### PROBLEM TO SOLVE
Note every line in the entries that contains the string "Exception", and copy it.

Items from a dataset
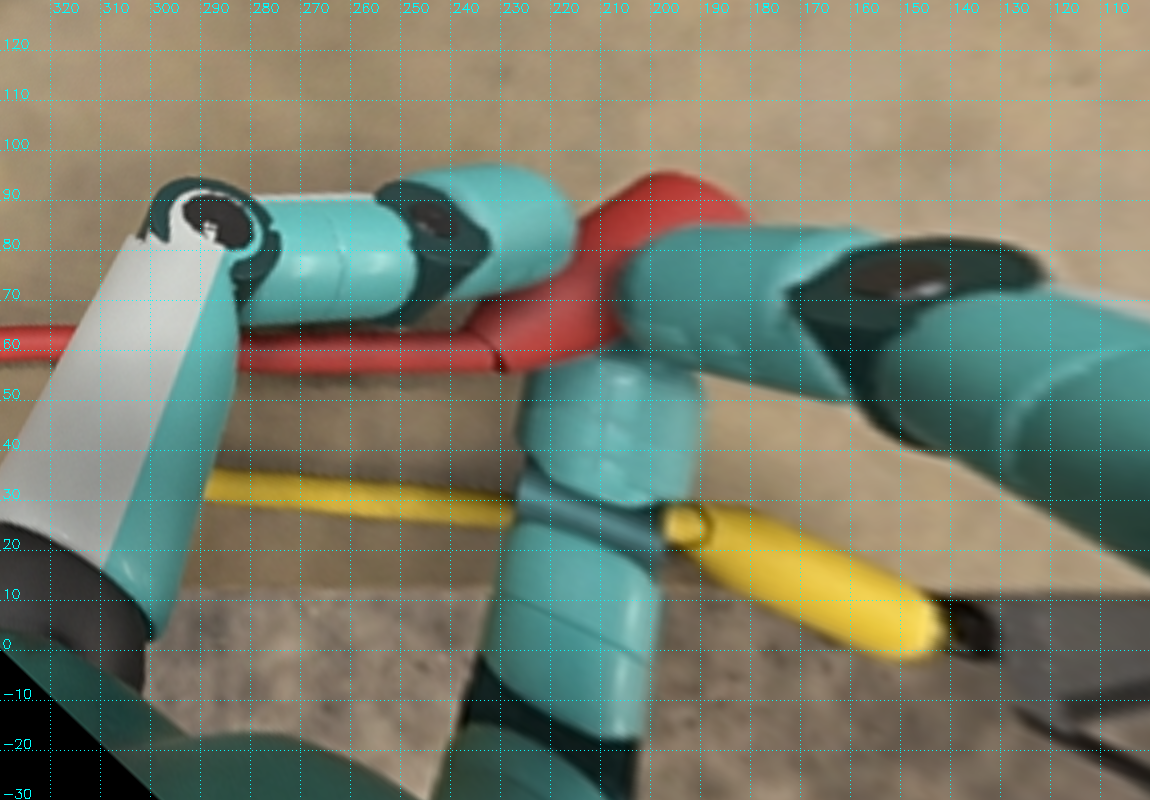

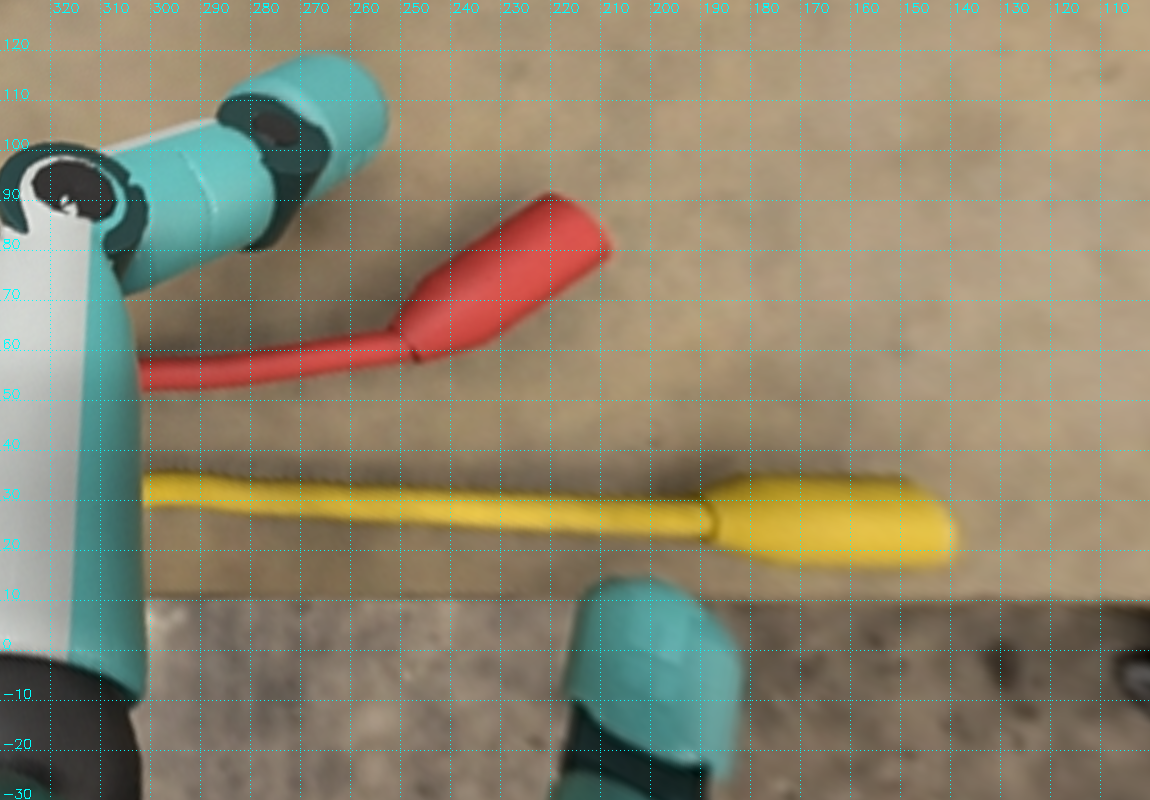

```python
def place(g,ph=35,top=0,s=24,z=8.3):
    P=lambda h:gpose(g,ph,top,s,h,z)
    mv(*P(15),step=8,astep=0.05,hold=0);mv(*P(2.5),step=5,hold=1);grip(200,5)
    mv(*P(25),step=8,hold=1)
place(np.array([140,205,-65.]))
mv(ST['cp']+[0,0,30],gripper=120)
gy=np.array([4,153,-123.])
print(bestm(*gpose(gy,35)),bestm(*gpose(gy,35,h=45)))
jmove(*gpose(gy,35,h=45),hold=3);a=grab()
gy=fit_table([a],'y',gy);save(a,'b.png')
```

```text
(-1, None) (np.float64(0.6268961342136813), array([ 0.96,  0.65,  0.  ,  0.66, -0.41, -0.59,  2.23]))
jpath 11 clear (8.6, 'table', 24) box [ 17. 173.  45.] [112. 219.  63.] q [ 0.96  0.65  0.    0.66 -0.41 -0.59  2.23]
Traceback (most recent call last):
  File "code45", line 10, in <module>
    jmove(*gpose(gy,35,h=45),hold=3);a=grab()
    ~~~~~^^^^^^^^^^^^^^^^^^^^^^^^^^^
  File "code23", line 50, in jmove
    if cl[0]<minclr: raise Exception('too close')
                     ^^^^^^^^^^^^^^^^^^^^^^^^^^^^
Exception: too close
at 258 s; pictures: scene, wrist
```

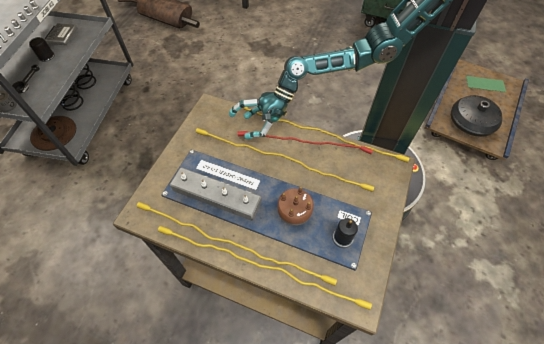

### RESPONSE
    if cl[0]<minclr: raise Exception('too close')
Exception: too close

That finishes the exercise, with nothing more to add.